I've always wanted to thank the all the guys at GB for their impact on my life, but I never really knew how or when to do it. And whether they read this or not, I at least want to get my thoughts out there to explain just how grateful I am for what they've done.
Today is an extremely sad, yet extremely weird day for me. Obviously no one every expects tragedy, but there's no way I could have ever guessed how this would make me feel. I've never met Ryan, or any of the GB crew for that matter, yet I've been fairly upset ever since I heard the news. That's because I can confidently say Giant Bomb changed my life. I found the site in 2009 right after I graduated High School, and before that I never understood the concept of doing something you love to the extent the GB crew did. It kind of changed my whole outlook on what I was going to do with my life, and I can confidently say that if it wasn't for them I would never have switched schools, met the person I hope to one day marry, or been as successful as I have been in the past few years. And no matter how shitty I feel things are for myself, or in the rest of the world, I always see GB as this awesome bastion of joy and fulfillment. Just a bunch of awesome dudes that love what I love and have somehow made this amazing career out of it.
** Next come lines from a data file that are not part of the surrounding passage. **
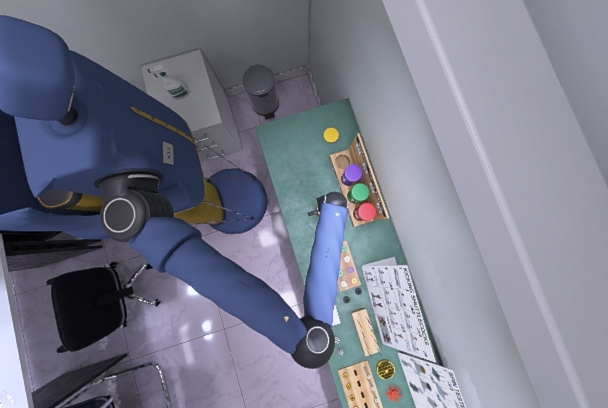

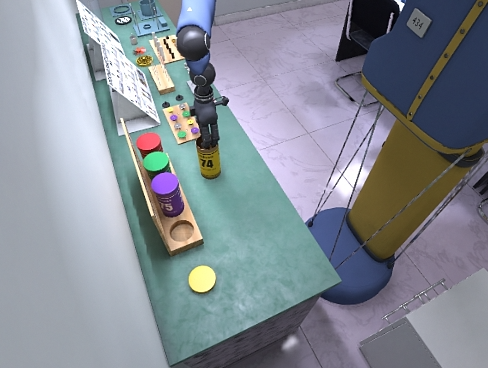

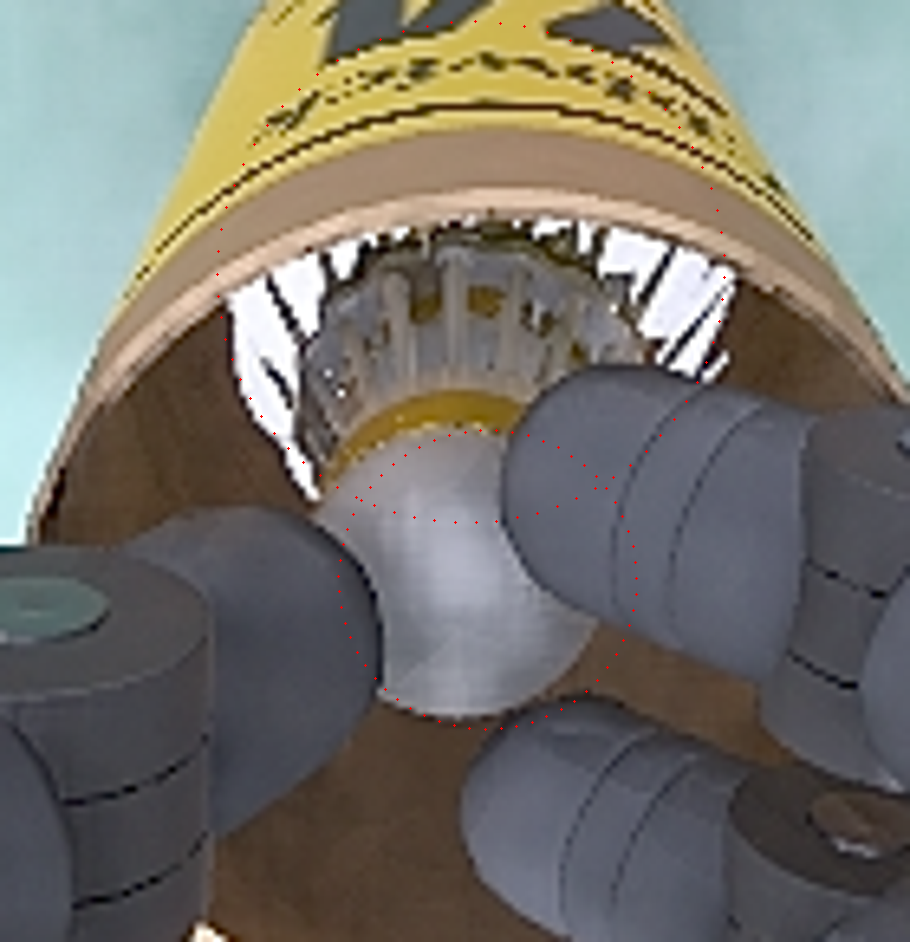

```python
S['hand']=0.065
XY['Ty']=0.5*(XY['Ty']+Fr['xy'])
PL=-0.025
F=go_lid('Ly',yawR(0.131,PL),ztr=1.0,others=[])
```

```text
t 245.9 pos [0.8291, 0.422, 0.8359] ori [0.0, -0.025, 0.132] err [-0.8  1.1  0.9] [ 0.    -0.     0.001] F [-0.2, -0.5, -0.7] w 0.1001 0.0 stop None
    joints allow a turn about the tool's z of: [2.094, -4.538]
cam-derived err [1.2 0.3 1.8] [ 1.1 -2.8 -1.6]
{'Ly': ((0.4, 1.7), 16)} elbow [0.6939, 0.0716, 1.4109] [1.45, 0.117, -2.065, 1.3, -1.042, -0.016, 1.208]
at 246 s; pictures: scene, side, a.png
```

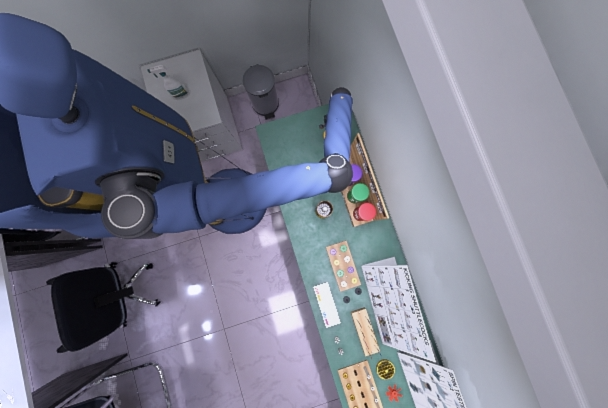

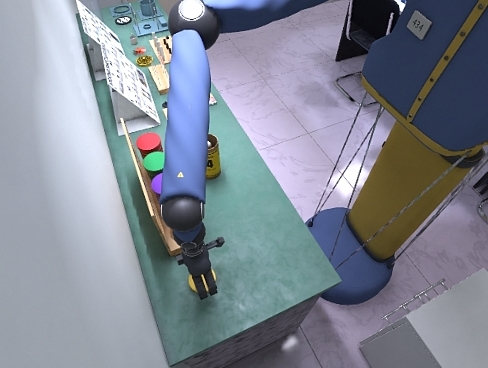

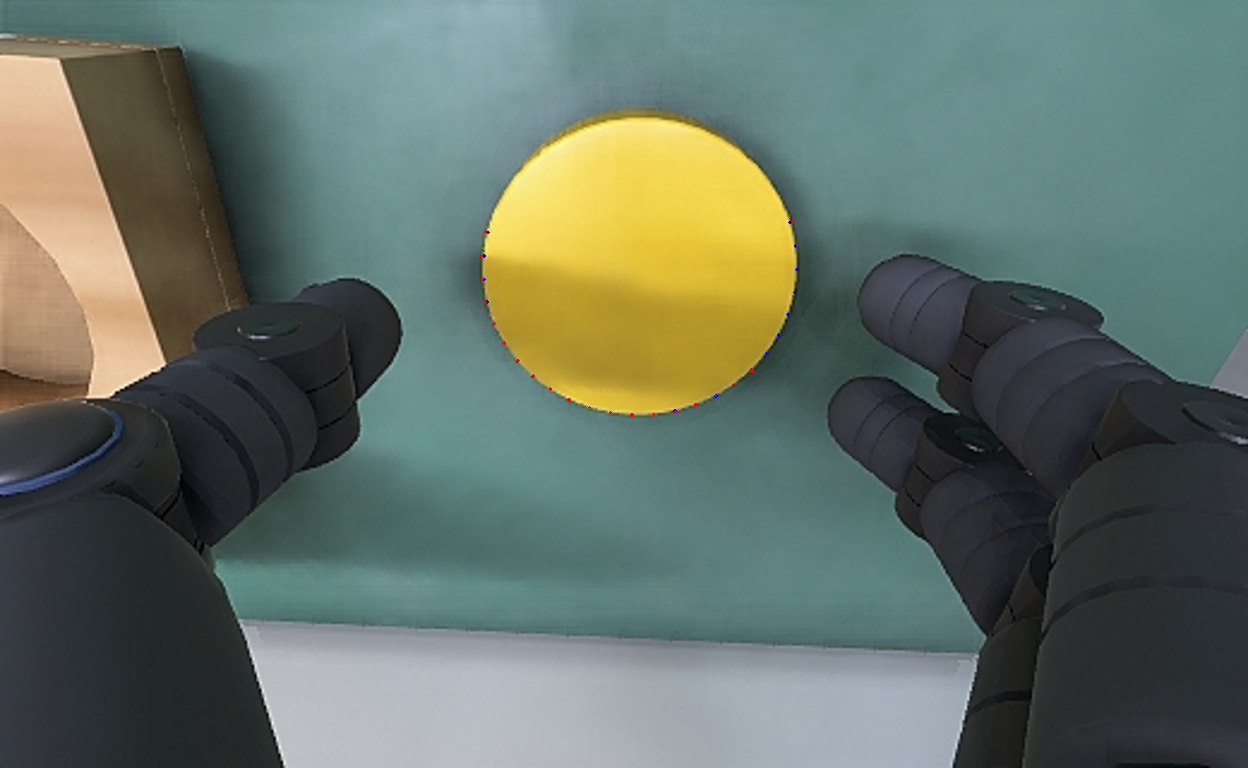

That being said, I can understand the feeling the GB crew probably has about what their careers from time to time. That feeling that maybe video games aren't all that big a deal and we are all just wasting our time. I bet we've all had that feeling pop into our head while playing games. But I want to tell you that feeling is stupid. I know for a fact that Ryan Davis and the rest of the guys at GB have profoundly impacted at least one life with their work here at GB, and I know many more of you out there feel the same way. I know I wouldn't be where I am today without them.
So, Thank You Ryan Davis and the rest of the GB crew for all that you've done to influence my life.